La papelería Lumen de la calle de Arquímedes en Polanco, marcará también un hito en su trayectoria profesional, en este caso dentro de la arquitectura de espacios comerciales. El gran pórtico de acceso y el juego de formas geométricas construidas en concreto aparente, constituyen una aportación rotunda a la solución del programa planteada en este encargo, sustentada en la comodidad del consumidor.

 

Fue un arquitecto prolífico. En sus últimas obras, residencias blancas en su mayoría, insistió en la búsqueda de la esencialidad; su capacidad de superación parecía no tener fin.
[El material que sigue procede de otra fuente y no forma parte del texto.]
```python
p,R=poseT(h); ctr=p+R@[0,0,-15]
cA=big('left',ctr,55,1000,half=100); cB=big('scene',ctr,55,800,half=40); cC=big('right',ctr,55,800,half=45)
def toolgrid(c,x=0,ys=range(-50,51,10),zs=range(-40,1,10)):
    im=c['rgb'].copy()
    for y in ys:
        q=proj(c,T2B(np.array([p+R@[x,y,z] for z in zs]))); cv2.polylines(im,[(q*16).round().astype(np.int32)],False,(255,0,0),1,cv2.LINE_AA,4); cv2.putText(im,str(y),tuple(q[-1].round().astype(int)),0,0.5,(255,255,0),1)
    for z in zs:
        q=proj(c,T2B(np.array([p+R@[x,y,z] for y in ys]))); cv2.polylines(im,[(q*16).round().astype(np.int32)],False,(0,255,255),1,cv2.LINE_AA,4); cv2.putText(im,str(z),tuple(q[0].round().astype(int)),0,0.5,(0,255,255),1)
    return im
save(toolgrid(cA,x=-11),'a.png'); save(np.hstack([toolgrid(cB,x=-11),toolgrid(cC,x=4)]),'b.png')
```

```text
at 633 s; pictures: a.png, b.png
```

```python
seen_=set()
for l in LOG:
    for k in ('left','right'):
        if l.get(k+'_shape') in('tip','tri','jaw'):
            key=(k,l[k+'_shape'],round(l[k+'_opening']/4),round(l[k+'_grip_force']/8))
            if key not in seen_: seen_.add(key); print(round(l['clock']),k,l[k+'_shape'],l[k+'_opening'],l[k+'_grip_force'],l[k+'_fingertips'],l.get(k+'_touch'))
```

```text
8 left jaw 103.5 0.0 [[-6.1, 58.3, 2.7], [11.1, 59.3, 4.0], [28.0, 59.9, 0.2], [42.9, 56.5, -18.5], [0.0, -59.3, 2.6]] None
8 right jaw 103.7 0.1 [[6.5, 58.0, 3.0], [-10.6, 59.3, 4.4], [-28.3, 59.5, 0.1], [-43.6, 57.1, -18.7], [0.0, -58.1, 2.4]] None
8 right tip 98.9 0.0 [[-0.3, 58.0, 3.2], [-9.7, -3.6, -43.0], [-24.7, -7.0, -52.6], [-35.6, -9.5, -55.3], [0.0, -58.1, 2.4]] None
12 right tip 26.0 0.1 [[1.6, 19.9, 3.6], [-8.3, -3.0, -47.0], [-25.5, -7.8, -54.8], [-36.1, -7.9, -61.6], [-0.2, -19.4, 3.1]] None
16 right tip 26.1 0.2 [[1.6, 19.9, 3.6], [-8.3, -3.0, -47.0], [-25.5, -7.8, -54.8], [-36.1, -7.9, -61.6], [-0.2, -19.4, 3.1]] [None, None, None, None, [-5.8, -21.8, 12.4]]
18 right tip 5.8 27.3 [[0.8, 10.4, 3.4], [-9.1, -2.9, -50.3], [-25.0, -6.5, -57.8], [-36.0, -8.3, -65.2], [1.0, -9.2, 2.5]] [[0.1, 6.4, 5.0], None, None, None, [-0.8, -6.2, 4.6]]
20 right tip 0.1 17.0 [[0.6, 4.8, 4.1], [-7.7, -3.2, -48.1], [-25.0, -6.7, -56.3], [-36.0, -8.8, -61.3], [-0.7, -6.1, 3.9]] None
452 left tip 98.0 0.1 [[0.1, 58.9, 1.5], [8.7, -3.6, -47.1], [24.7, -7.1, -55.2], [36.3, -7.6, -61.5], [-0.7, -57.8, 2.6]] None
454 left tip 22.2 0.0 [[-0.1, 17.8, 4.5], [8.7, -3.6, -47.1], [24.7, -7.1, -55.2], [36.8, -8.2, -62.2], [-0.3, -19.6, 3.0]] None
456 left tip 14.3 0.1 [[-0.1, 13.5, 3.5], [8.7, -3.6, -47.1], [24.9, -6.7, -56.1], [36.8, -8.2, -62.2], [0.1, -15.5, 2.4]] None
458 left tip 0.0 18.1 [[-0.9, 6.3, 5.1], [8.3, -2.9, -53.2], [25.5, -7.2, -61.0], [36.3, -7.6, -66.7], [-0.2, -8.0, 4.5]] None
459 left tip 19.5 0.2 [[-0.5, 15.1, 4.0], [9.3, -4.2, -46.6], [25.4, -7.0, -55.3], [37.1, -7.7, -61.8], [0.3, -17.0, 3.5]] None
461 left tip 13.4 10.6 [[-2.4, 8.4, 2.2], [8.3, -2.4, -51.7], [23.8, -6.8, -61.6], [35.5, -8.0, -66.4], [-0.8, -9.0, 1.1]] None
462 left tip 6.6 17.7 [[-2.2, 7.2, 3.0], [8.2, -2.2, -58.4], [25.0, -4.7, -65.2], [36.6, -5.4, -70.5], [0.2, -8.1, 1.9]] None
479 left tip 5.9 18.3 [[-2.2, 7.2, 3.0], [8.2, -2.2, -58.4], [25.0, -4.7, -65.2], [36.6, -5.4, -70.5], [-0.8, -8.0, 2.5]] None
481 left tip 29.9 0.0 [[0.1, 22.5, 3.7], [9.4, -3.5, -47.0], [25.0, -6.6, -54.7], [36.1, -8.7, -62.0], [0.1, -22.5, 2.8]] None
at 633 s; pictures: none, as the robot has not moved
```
Le preocupaba no repetirse.

 

Attolini logró con una verdadera “familia de artesanos y colaboradores” (a los que reservaba la primera fila en sus conferencias para compartir el aplauso), el desarrollo del diseño total que lo caracterizó siempre: diseñó muebles, tipografías, tapetes, lámparas, jaboneras, ceniceros, picaportes, etc., y hasta el último detalle de manera especial e inagotable para cada una de sus obras.

 

Dio clases durante casi toda su vida profesional, desde 1955 en la UNAM y en diversas escuelas de arquitectura de la Ciudad de México desde 1970, realizando una labor significativa como “hacedor de arquitectos” mediante el contagio a sus alumnos de la pasión por el oficio: “el que está convencido convence”, fue una de sus estrategias pedagógicas infalibles…Puedo afirmar que cualquiera que haya recibido su instrucción, le recuerda con inmenso cariño y gratitud.

 

Fue un hombre de familia por excelencia, apasionado de los caballos, de la Historia y de la Cultura de México, de los paseos y de los viajes, de las buenas lecturas, del románico y del gótico, de Chillida, de Richard Serra o de Mahler, y junto a su esposa, Doña Carmen, cómplice silenciosa y compañera de todos los días, Attolini dedicó su vida incondicionalmente a la búsqueda de la excelencia humana en el oficio de la “buena arquitectura”.

 

Fueron doce años de entrañable amistad que, además de una magnífica enseñanza, un ejemplo de coraje contra su enfermedad, y un sinnúmero de buenos recuerdos, nos permitió, desde la dirección de la Escuela de Arquitectura, reconocerle merecidamente con la instauración de la Medalla Antonio Attolini Lack, que él mismo diseñó y que entregamos cada año -desde el 2006- a arquitectos que con su vida y su obra, personifican los ideales que perseguimos en la formación de nuestros alumnos. Attolini entregó las primeras 5 medallas con su nombre en vida, y nos dejó el proyecto firmado de una Ermita para nuestro Campus, que será, Dios mediante, su obra póstuma. Descanse en paz.